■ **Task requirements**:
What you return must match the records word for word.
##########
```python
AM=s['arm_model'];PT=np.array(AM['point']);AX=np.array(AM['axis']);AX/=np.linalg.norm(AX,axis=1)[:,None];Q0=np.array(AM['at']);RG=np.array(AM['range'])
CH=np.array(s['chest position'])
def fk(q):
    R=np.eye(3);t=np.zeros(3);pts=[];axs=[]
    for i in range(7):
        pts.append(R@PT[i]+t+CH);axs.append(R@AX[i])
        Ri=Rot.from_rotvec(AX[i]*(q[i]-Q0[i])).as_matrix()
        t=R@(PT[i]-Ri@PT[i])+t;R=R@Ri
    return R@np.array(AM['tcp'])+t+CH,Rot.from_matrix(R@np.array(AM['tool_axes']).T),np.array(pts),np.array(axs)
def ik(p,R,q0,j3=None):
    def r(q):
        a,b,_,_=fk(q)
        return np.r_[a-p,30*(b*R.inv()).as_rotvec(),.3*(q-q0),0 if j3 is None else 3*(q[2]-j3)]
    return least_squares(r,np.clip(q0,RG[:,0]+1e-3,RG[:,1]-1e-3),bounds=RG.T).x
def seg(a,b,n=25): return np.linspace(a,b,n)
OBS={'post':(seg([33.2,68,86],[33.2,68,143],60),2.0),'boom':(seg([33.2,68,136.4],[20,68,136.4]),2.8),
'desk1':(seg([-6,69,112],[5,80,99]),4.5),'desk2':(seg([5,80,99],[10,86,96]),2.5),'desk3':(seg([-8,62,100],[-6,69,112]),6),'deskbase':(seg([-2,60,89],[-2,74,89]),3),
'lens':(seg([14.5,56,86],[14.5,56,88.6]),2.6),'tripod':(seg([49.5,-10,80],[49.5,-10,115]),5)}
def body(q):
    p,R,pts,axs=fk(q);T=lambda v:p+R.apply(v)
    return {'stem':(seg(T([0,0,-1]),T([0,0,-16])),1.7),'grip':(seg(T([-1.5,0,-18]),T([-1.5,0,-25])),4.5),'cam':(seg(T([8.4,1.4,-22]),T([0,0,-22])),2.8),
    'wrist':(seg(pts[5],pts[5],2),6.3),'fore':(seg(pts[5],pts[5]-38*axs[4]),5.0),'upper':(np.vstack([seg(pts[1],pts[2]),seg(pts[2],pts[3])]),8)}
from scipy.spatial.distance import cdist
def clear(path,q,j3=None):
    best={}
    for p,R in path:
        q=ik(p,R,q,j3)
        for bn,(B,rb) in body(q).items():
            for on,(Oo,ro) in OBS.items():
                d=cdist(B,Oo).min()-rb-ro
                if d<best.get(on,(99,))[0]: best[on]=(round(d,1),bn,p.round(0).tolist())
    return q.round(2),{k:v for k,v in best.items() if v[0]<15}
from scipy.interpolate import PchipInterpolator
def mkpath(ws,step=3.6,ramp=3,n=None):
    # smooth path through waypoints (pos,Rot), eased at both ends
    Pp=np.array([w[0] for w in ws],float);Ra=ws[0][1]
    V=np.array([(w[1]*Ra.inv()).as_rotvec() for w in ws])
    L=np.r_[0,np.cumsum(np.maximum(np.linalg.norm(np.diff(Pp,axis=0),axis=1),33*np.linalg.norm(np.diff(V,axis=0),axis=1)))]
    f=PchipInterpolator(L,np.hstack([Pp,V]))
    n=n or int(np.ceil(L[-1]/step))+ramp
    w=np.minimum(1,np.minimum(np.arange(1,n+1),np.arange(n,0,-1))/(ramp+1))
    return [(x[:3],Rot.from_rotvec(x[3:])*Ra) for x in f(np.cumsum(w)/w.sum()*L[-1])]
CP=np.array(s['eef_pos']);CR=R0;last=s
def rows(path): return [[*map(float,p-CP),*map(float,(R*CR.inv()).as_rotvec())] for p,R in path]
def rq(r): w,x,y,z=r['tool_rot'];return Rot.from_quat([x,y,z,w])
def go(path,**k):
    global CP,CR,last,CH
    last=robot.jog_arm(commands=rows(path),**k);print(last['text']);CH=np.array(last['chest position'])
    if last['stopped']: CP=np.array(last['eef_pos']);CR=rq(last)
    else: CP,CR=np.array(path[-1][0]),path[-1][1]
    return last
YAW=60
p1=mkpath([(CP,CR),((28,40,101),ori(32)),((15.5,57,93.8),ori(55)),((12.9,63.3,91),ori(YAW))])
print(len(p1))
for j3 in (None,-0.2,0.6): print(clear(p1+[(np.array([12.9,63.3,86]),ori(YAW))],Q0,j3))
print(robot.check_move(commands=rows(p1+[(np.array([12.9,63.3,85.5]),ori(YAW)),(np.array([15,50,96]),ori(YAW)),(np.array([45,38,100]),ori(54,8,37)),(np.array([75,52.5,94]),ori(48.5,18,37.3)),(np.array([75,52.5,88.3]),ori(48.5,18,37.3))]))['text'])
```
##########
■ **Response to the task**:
```python
AM=s['arm_model'];PT=np.array(AM['point']);AX=np.array(AM['axis']);AX/=np.linalg.norm(AX,axis=1)[:,None];Q0=np.array(AM['at']);RG=np.array(AM['range'])
CH=np.array(s['chest position'])
def fk(q):
    R=np.eye(3);t=np.zeros(3);pts=[];axs=[]
    for i in range(7):
        pts.append(R@PT[i]+t+CH);axs.append(R@AX[i])
        Ri=Rot.from_rotvec(AX[i]*(q[i]-Q0[i])).as_matrix()
        t=R@(PT[i]-Ri@PT[i])+t;R=R@Ri
    return R@np.array(AM['tcp'])+t+CH,Rot.from_matrix(R@np.array(AM['tool_axes']).T),np.array(pts),np.array(axs)
def ik(p,R,q0,j3=None):
    def r(q):
        a,b,_,_=fk(q)
        return np.r_[a-p,30*(b*R.inv()).as_rotvec(),.3*(q-q0),0 if j3 is None else 3*(q[2]-j3)]
    return least_squares(r,np.clip(q0,RG[:,0]+1e-3,RG[:,1]-1e-3),bounds=RG.T).x
def seg(a,b,n=25): return np.linspace(a,b,n)
OBS={'post':(seg([33.2,68,86],[33.2,68,143],60),2.0),'boom':(seg([33.2,68,136.4],[20,68,136.4]),2.8),
'desk1':(seg([-6,69,112],[5,80,99]),4.5),'desk2':(seg([5,80,99],[10,86,96]),2.5),'desk3':(seg([-8,62,100],[-6,69,112]),6),'deskbase':(seg([-2,60,89],[-2,74,89]),3),
'lens':(seg([14.5,56,86],[14.5,56,88.6]),2.6),'tripod':(seg([49.5,-10,80],[49.5,-10,115]),5)}
def body(q):
    p,R,pts,axs=fk(q);T=lambda v:p+R.apply(v)
    return {'stem':(seg(T([0,0,-1]),T([0,0,-16])),1.7),'grip':(seg(T([-1.5,0,-18]),T([-1.5,0,-25])),4.5),'cam':(seg(T([8.4,1.4,-22]),T([0,0,-22])),2.8),
    'wrist':(seg(pts[5],pts[5],2),6.3),'fore':(seg(pts[5],pts[5]-38*axs[4]),5.0),'upper':(np.vstack([seg(pts[1],pts[2]),seg(pts[2],pts[3])]),8)}
from scipy.spatial.distance import cdist
def clear(path,q,j3=None):
    best={}
    for p,R in path:
        q=ik(p,R,q,j3)
        for bn,(B,rb) in body(q).items():
            for on,(Oo,ro) in OBS.items():
                d=cdist(B,Oo).min()-rb-ro
                if d<best.get(on,(99,))[0]: best[on]=(round(d,1),bn,p.round(0).tolist())
    return q.round(2),{k:v for k,v in best.items() if v[0]<15}
from scipy.interpolate import PchipInterpolator
def mkpath(ws,step=3.6,ramp=3,n=None):
    # smooth path through waypoints (pos,Rot), eased at both ends
    Pp=np.array([w[0] for w in ws],float);Ra=ws[0][1]
    V=np.array([(w[1]*Ra.inv()).as_rotvec() for w in ws])
    L=np.r_[0,np.cumsum(np.maximum(np.linalg.norm(np.diff(Pp,axis=0),axis=1),33*np.linalg.norm(np.diff(V,axis=0),axis=1)))]
    f=PchipInterpolator(L,np.hstack([Pp,V]))
    n=n or int(np.ceil(L[-1]/step))+ramp
    w=np.minimum(1,np.minimum(np.arange(1,n+1),np.arange(n,0,-1))/(ramp+1))
    return [(x[:3],Rot.from_rotvec(x[3:])*Ra) for x in f(np.cumsum(w)/w.sum()*L[-1])]
CP=np.array(s['eef_pos']);CR=R0;last=s
def rows(path): return [[*map(float,p-CP),*map(float,(R*CR.inv()).as_rotvec())] for p,R in path]
def rq(r): w,x,y,z=r['tool_rot'];return Rot.from_quat([x,y,z,w])
def go(path,**k):
    global CP,CR,last,CH
    last=robot.jog_arm(commands=rows(path),**k);print(last['text']);CH=np.array(last['chest position'])
    if last['stopped']: CP=np.array(last['eef_pos']);CR=rq(last)
    else: CP,CR=np.array(path[-1][0]),path[-1][1]
    return last
YAW=60
p1=mkpath([(CP,CR),((28,40,101),ori(32)),((15.5,57,93.8),ori(55)),((12.9,63.3,91),ori(YAW))])
print(len(p1))
for j3 in (None,-0.2,0.6): print(clear(p1+[(np.array([12.9,63.3,86]),ori(YAW))],Q0,j3))
print(robot.check_move(commands=rows(p1+[(np.array([12.9,63.3,85.5]),ori(YAW)),(np.array([15,50,96]),ori(YAW)),(np.array([45,38,100]),ori(54,8,37)),(np.array([75,52.5,94]),ori(48.5,18,37.3)),(np.array([75,52.5,88.3]),ori(48.5,18,37.3))]))['text'])
```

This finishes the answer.